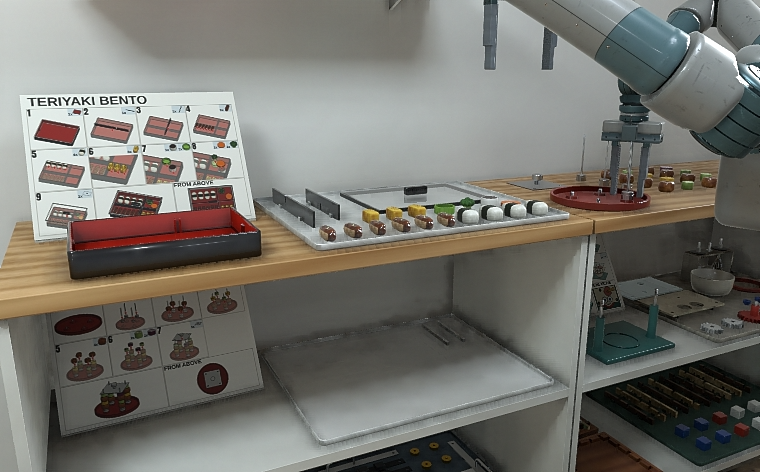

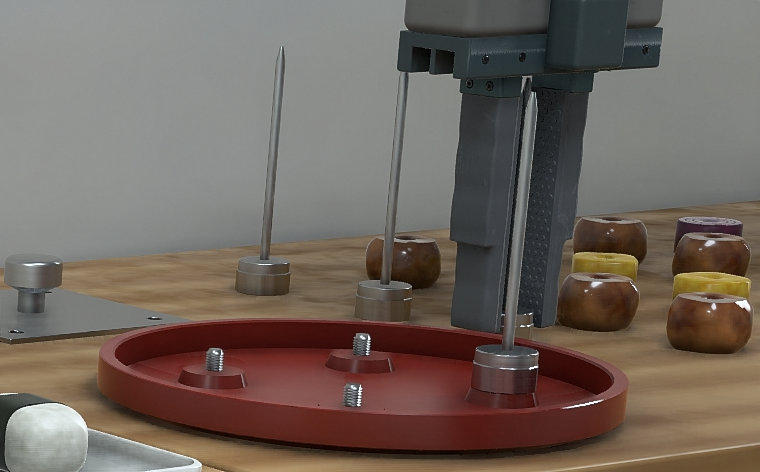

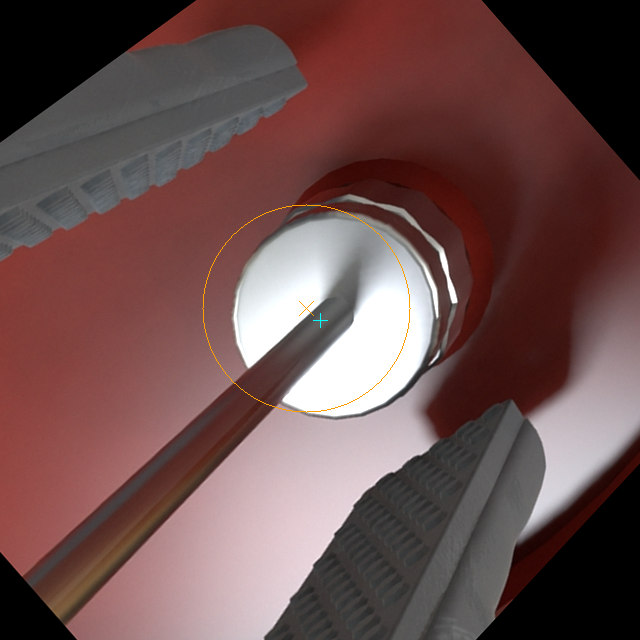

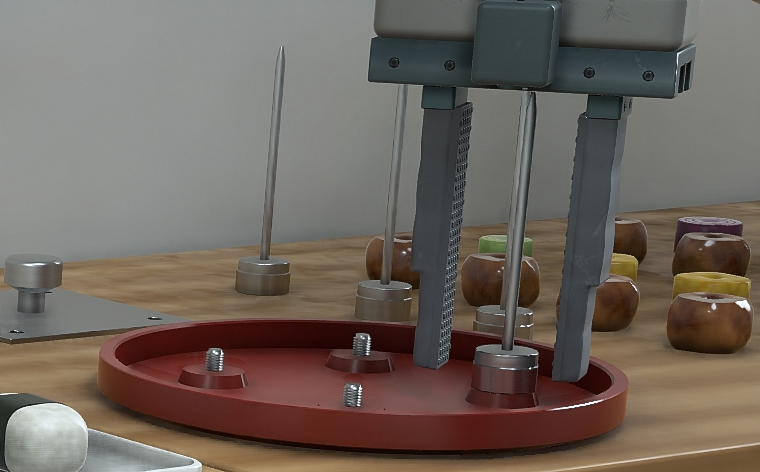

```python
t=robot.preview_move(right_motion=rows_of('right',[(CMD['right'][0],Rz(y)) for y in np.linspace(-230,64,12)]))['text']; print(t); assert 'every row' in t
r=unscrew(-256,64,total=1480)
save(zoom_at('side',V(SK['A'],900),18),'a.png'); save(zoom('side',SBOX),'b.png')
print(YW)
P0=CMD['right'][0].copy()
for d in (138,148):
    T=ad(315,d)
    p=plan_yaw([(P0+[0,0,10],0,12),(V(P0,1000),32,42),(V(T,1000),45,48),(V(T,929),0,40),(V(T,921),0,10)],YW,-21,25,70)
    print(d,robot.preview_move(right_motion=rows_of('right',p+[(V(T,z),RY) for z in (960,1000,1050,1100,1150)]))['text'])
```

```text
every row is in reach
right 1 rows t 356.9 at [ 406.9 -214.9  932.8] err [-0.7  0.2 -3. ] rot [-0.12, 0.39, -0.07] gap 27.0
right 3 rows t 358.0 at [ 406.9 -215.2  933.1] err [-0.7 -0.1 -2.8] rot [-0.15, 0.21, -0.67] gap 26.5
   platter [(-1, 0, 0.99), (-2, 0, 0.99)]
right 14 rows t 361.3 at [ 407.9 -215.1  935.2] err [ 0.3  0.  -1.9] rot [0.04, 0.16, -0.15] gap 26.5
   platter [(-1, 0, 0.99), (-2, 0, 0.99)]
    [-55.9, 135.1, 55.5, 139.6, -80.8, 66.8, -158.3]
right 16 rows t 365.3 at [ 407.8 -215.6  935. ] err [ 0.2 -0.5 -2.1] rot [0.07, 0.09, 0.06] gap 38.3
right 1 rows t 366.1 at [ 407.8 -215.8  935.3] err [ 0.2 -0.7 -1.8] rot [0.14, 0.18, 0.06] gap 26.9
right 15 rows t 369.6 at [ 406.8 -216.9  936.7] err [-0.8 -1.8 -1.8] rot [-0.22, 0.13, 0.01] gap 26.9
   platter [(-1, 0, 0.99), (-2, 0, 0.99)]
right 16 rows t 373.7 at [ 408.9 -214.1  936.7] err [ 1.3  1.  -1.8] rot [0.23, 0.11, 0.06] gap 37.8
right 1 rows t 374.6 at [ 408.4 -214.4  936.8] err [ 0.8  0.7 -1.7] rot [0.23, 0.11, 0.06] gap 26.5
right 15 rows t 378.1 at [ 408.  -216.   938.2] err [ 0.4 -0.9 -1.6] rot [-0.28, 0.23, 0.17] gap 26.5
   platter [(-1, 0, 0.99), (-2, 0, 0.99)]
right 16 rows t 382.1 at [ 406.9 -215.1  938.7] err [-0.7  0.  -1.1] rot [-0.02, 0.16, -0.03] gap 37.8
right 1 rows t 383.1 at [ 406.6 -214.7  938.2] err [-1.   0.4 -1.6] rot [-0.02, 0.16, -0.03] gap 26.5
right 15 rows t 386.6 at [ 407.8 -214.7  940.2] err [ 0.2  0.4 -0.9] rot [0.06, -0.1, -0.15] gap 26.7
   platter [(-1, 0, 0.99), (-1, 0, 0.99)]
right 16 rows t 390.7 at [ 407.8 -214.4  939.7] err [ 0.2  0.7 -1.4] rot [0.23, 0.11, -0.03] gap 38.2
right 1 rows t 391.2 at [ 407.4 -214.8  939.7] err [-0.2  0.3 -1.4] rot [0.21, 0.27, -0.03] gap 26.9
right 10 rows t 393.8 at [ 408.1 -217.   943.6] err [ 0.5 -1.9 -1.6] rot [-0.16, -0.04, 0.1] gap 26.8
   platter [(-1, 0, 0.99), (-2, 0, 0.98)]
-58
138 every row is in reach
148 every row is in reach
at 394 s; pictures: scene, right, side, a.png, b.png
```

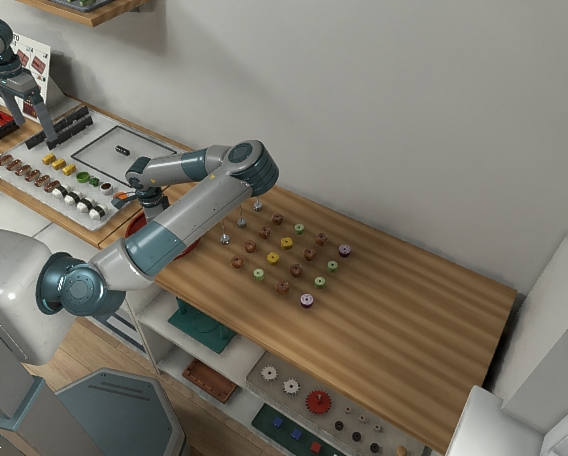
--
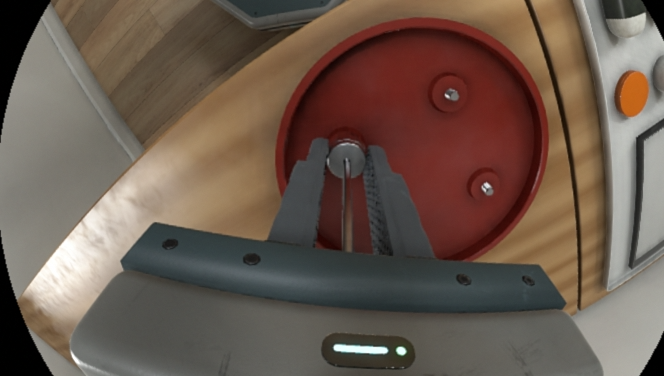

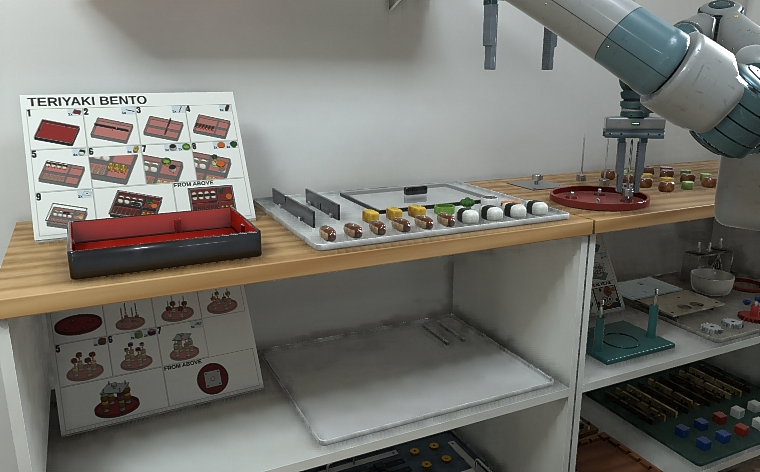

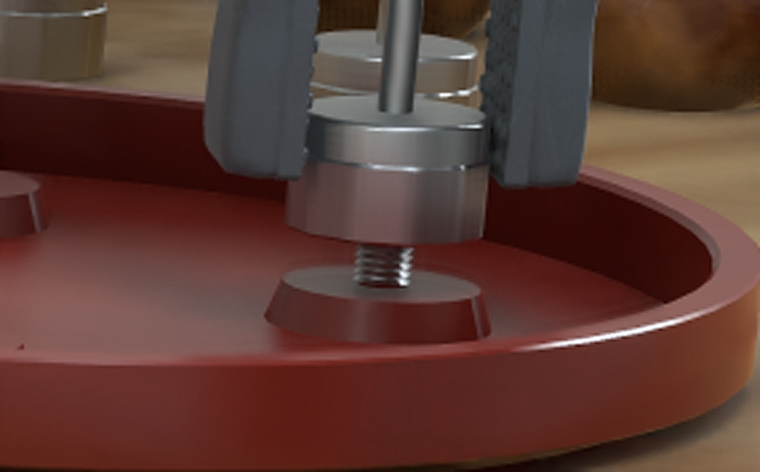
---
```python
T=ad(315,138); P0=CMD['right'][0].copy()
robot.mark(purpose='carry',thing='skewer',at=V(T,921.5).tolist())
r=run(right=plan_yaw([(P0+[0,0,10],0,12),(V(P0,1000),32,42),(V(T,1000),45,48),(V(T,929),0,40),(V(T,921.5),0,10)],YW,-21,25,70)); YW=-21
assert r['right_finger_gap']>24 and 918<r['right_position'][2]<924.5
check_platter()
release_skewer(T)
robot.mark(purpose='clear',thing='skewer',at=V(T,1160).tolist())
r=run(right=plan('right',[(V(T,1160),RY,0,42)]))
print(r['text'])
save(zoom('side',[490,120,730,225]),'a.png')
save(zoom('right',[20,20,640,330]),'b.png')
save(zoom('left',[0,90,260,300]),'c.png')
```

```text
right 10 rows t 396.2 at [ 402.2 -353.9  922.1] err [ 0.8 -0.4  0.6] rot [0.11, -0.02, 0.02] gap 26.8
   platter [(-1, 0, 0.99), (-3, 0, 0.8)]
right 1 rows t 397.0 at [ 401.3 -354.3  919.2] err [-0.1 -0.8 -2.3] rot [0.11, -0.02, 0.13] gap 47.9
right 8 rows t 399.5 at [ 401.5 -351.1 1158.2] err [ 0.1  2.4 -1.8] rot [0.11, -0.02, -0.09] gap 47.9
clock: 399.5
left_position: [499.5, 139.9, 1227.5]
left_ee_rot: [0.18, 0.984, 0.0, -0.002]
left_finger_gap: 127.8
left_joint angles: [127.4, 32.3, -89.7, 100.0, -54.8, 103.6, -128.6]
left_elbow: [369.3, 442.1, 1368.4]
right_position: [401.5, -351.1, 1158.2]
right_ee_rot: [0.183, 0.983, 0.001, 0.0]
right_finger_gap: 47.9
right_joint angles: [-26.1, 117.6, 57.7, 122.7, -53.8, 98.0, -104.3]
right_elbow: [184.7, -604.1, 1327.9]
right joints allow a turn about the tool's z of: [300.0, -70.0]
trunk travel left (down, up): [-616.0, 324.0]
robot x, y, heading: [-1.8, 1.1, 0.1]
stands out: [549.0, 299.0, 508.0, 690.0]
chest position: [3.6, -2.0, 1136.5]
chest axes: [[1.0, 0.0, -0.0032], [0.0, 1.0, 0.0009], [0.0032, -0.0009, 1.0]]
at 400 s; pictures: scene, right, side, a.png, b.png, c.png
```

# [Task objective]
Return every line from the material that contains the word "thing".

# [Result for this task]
robot.mark(purpose='carry',thing='skewer',at=V(T,921.5).tolist())
robot.mark(purpose='clear',thing='skewer',at=V(T,1160).tolist())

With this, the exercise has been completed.